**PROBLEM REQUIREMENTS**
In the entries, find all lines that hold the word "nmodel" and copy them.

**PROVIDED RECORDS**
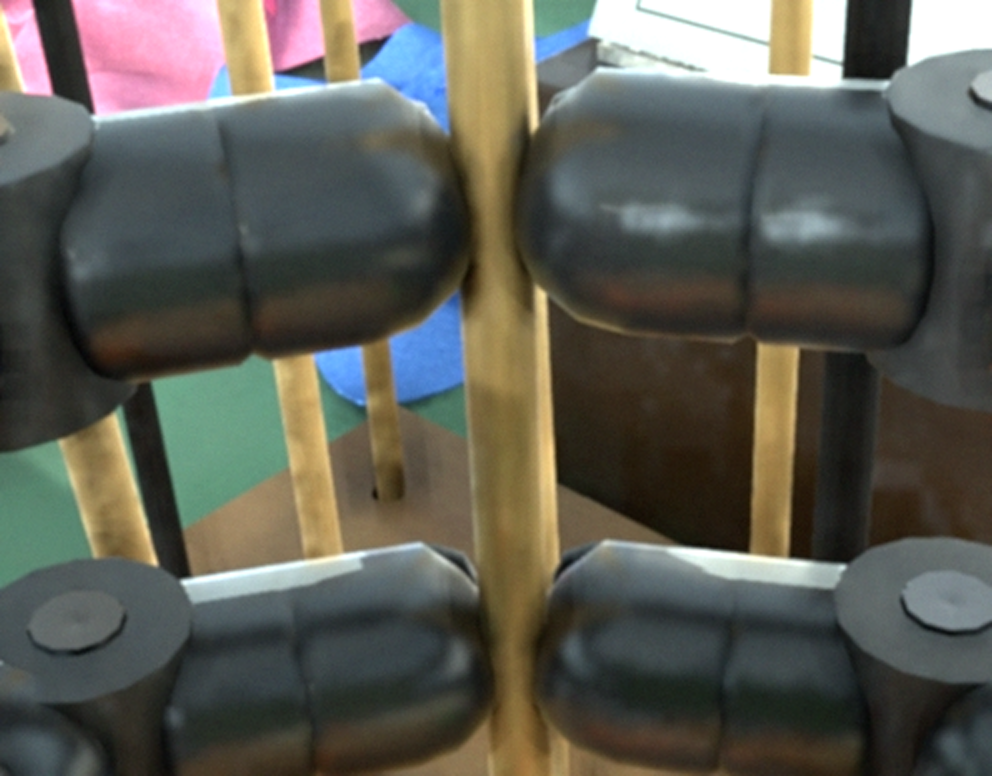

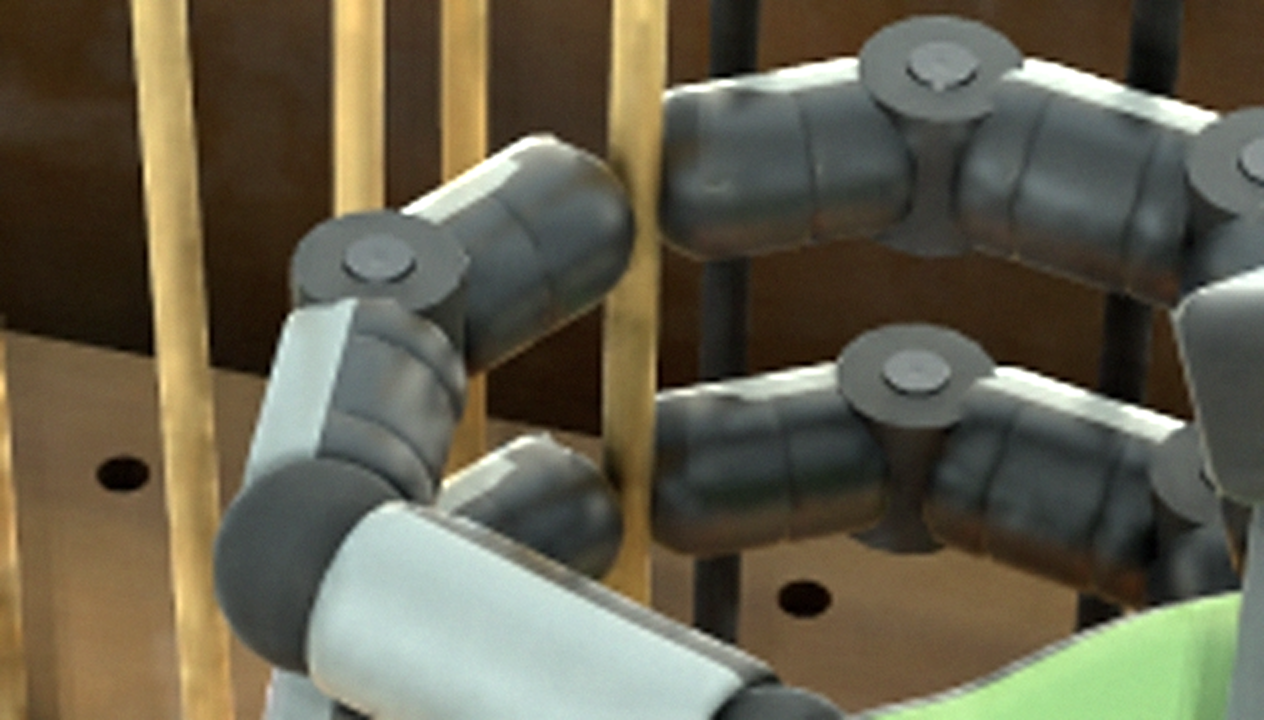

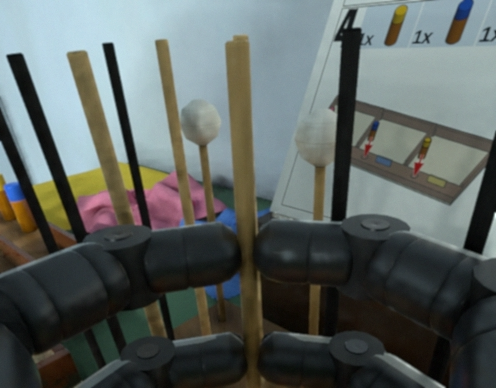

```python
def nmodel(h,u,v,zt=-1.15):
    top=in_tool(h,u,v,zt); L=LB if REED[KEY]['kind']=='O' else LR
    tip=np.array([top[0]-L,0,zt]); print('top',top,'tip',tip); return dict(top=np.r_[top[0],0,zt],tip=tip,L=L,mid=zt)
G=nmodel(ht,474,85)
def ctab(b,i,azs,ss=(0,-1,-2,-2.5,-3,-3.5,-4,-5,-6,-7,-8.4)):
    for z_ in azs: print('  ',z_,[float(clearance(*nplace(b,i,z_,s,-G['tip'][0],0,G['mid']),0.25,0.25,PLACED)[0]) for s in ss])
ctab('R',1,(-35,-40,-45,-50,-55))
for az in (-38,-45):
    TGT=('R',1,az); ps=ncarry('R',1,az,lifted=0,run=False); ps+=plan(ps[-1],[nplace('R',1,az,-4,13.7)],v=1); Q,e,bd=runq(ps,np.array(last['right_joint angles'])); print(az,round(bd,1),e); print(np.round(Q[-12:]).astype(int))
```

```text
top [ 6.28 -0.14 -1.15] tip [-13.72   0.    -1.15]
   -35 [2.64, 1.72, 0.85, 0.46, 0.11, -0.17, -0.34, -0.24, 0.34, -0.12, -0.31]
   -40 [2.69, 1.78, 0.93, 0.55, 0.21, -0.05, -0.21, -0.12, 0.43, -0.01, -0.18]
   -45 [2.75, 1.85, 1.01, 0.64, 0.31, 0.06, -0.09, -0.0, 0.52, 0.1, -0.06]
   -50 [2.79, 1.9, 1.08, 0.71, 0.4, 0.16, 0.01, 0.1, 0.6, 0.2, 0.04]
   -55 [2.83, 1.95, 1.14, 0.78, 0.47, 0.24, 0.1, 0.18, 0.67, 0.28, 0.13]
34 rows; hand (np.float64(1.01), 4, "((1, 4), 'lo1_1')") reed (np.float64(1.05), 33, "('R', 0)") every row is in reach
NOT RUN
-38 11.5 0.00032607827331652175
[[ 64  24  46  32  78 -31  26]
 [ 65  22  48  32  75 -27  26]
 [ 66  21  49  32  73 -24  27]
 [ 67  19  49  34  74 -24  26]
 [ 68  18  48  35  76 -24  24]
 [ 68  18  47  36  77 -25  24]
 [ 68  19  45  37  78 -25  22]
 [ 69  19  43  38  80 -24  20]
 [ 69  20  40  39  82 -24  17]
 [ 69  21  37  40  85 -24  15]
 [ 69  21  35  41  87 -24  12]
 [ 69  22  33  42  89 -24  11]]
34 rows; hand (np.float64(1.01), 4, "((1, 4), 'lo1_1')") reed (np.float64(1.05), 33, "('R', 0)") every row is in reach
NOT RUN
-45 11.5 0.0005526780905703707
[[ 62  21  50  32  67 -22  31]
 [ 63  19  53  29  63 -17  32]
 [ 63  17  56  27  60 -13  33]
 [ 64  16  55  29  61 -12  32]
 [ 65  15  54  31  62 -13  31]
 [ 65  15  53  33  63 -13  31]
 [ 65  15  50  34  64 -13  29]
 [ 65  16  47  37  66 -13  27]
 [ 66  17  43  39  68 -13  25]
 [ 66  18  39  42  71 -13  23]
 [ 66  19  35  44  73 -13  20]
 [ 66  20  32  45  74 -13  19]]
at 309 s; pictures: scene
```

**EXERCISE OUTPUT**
def nmodel(h,u,v,zt=-1.15):
G=nmodel(ht,474,85)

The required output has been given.